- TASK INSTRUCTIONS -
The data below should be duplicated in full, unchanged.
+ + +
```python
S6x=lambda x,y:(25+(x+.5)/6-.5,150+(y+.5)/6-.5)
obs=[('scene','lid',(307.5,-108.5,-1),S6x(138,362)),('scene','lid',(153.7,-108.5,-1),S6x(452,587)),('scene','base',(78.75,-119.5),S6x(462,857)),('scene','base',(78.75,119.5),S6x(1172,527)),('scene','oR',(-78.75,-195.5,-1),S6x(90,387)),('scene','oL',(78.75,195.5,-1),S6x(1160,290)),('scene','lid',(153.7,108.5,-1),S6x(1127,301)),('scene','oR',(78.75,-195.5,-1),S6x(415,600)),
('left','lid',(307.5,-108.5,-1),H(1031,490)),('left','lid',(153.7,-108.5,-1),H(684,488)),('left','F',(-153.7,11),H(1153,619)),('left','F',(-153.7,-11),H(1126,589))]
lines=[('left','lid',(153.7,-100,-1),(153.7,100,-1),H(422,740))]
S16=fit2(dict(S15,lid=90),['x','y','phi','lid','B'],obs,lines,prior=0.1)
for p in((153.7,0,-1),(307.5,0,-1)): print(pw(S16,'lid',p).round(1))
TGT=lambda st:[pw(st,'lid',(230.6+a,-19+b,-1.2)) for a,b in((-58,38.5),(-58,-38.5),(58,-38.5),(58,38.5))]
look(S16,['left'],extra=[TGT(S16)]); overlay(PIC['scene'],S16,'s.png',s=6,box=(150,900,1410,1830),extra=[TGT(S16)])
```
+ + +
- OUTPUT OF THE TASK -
```python
S6x=lambda x,y:(25+(x+.5)/6-.5,150+(y+.5)/6-.5)
obs=[('scene','lid',(307.5,-108.5,-1),S6x(138,362)),('scene','lid',(153.7,-108.5,-1),S6x(452,587)),('scene','base',(78.75,-119.5),S6x(462,857)),('scene','base',(78.75,119.5),S6x(1172,527)),('scene','oR',(-78.75,-195.5,-1),S6x(90,387)),('scene','oL',(78.75,195.5,-1),S6x(1160,290)),('scene','lid',(153.7,108.5,-1),S6x(1127,301)),('scene','oR',(78.75,-195.5,-1),S6x(415,600)),
('left','lid',(307.5,-108.5,-1),H(1031,490)),('left','lid',(153.7,-108.5,-1),H(684,488)),('left','F',(-153.7,11),H(1153,619)),('left','F',(-153.7,-11),H(1126,589))]
lines=[('left','lid',(153.7,-100,-1),(153.7,100,-1),H(422,740))]
S16=fit2(dict(S15,lid=90),['x','y','phi','lid','B'],obs,lines,prior=0.1)
for p in((153.7,0,-1),(307.5,0,-1)): print(pw(S16,'lid',p).round(1))
TGT=lambda st:[pw(st,'lid',(230.6+a,-19+b,-1.2)) for a,b in((-58,38.5),(-58,-38.5),(58,-38.5),(58,38.5))]
look(S16,['left'],extra=[TGT(S16)]); overlay(PIC['scene'],S16,'s.png',s=6,box=(150,900,1410,1830),extra=[TGT(S16)])
```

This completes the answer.